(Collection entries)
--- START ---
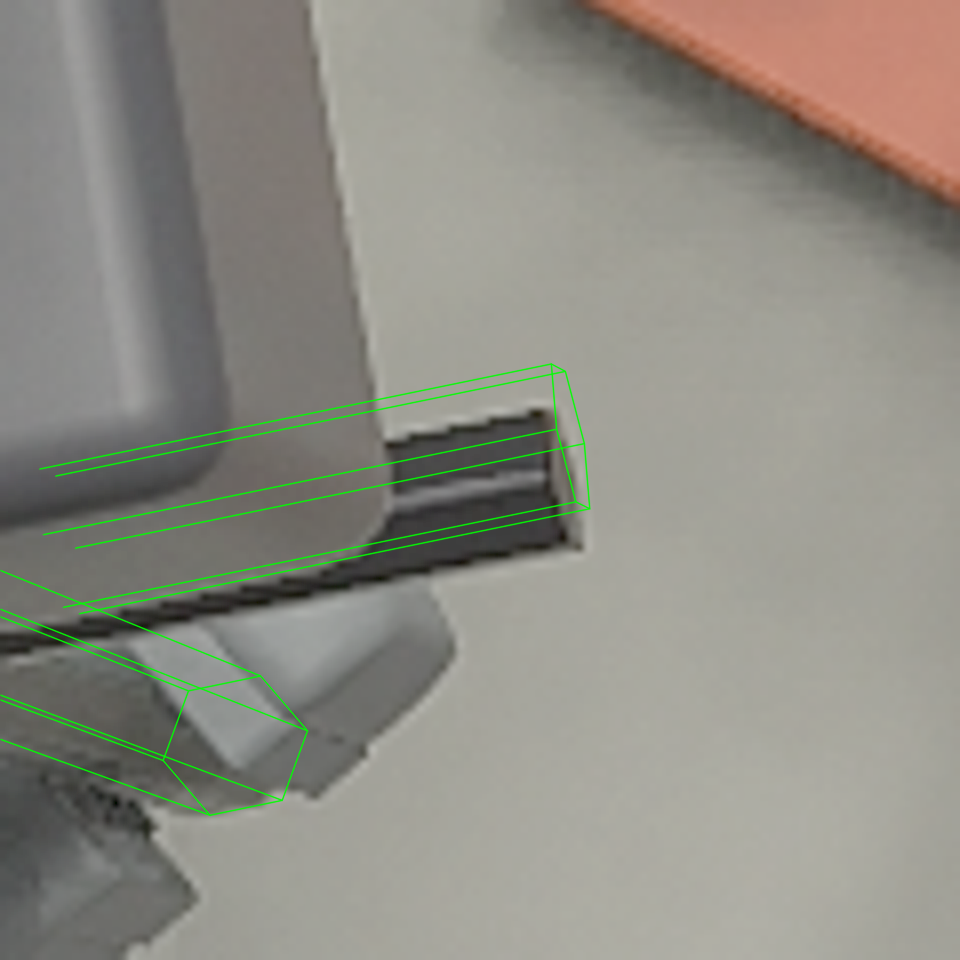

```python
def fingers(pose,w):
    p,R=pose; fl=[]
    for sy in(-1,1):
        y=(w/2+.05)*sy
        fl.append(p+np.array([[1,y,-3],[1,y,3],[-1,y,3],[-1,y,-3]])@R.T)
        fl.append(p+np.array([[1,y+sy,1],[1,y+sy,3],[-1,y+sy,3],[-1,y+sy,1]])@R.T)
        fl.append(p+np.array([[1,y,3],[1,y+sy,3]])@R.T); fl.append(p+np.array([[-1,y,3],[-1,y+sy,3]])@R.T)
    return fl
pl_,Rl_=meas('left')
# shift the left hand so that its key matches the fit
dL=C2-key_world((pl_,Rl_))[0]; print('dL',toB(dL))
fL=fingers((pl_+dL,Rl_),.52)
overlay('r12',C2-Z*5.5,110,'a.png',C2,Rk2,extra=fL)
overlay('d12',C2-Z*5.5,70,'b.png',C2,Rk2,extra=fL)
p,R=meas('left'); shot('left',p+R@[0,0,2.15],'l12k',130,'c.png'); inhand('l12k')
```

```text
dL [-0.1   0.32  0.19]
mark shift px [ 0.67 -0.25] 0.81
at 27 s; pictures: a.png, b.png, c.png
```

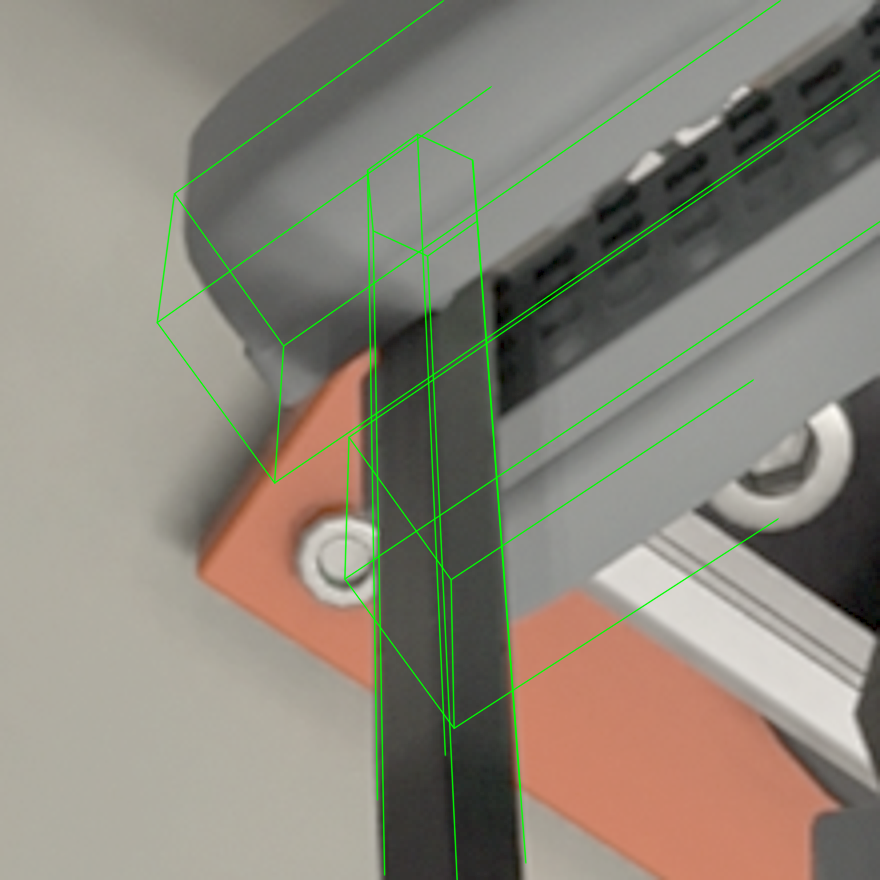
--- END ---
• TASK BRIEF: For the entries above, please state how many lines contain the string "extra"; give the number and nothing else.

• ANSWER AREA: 2